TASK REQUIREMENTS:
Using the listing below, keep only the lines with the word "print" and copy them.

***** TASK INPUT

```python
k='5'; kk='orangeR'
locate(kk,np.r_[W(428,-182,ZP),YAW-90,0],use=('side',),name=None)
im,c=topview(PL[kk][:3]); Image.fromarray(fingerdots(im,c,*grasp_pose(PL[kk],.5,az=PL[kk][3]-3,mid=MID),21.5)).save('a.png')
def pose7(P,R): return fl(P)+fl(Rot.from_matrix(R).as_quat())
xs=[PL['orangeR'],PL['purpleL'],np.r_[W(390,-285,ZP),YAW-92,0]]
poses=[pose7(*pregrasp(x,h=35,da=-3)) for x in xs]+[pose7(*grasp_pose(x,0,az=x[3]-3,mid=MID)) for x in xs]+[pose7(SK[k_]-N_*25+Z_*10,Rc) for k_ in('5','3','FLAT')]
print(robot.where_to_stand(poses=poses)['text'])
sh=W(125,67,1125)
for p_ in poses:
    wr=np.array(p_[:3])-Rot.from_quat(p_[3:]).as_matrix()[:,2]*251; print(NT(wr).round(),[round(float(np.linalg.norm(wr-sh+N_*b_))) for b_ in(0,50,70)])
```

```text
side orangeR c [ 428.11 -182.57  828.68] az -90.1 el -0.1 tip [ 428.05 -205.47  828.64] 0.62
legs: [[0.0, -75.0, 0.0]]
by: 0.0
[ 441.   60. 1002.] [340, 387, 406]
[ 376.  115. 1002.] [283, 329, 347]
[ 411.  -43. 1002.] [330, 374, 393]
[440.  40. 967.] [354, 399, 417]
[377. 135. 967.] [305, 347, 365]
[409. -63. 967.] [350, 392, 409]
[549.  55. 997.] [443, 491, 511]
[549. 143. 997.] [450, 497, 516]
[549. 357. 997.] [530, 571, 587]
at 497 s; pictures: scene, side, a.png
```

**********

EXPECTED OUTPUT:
print(robot.where_to_stand(poses=poses)['text'])
    wr=np.array(p_[:3])-Rot.from_quat(p_[3:]).as_matrix()[:,2]*251; print(NT(wr).round(),[round(float(np.linalg.norm(wr-sh+N_*b_))) for b_ in(0,50,70)])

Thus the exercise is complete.